Virgin Australia will reduce its capacity by 5.1 per cent in the   June quarter after forecasting a loss in the second half of the financial year.
The airline reported an underlying loss before tax of $18.6 million in the   March quarter, better than the $22 million loss in the year-earlier period. 
But Virgin now expects to report a total underlying profit before tax of $30 million to $60 million this financial year, having reported an underlying profit before tax of $81.5 million in the first half.
Before the guidance was released, analysts had expected Virgin to report a full-year underlying pretax profit of $84 million, a figure that had already been reduced since the start of the financial year.
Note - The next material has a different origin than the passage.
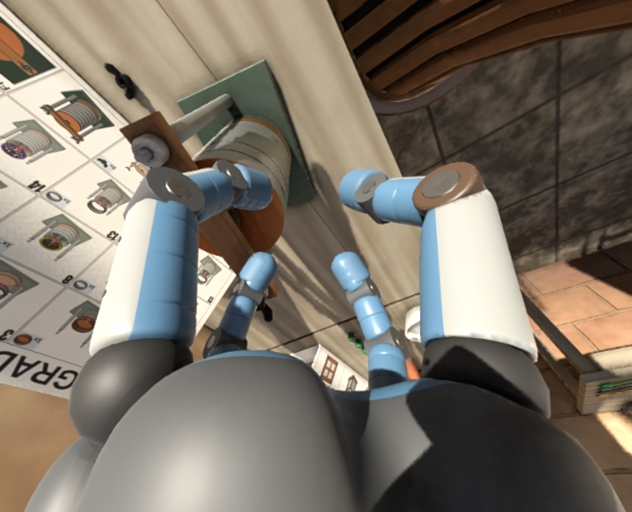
Virgin chief executive John Borghetti said the operating environment was challenging and had been impacted by weak consumer demand and sentiment, uncertainty around the federal election and the resources dowturn.
Virgin said its statutory loss more than doubled to $58.8 million from $28.3 million in the year-earlier period because of restructuring charges including the removal of surplus ATR turboprop capacity due to the resources downturn.
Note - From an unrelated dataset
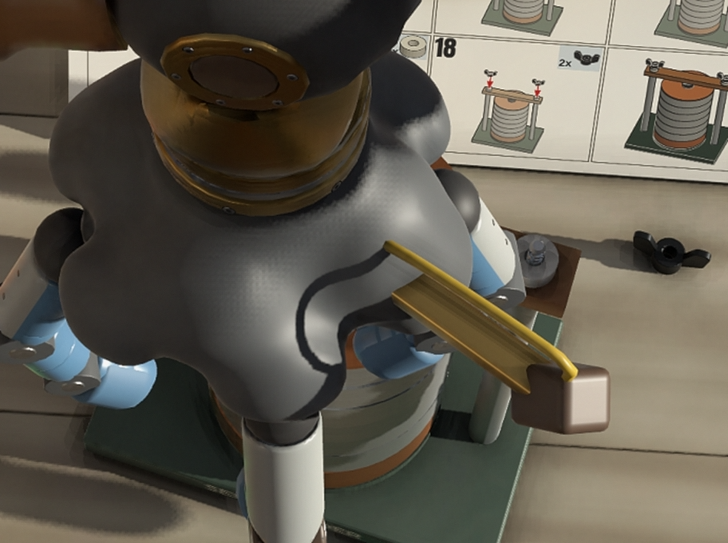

"The fleet restructure charges ... along with further initiatives to come, will provide us with significant cost savings going forward," Mr Borghetti said.
Virgin in   March tapped its major shareholders for a $425 million loan to help repair its ailing balance sheet. Shortly afterward, Air New Zealand said it would seek to sell all or part of its 25.9 per cent stake in Virgin.
Qantas last month said it had revised plans to add seat capacity in the   June quarter because of softness in demand related to the upcoming election and a recent drop in consumer confidence.
Like Qantas, Virgin said it had been affected in the   March quarter by the difference in the timing of Easter and school holidays in some states. The year-earlier results had also been buoyed by people attending the Cricket World Cup.
The first half of the financial year is typically stronger for airlines, but Qantas is forecast to report a profit in the second half, albeit less than in the first half.
Virgin's operating statistics for the   March quarter showed the airline had raised its domestic mainline capacity by 1.6 per cent and Tigerair's capacity had increased by 14.1 per cent. Virgin's international capacity fell by 2.2 per cent during the same period.
A report by consultancy groups CAPA and 4th Dimension released last month found the average price of domestic airfares had fallen by 5.77 per cent in the   March quarter after having rise by 8 per cent to 9 per cent last year, when demand was stronger.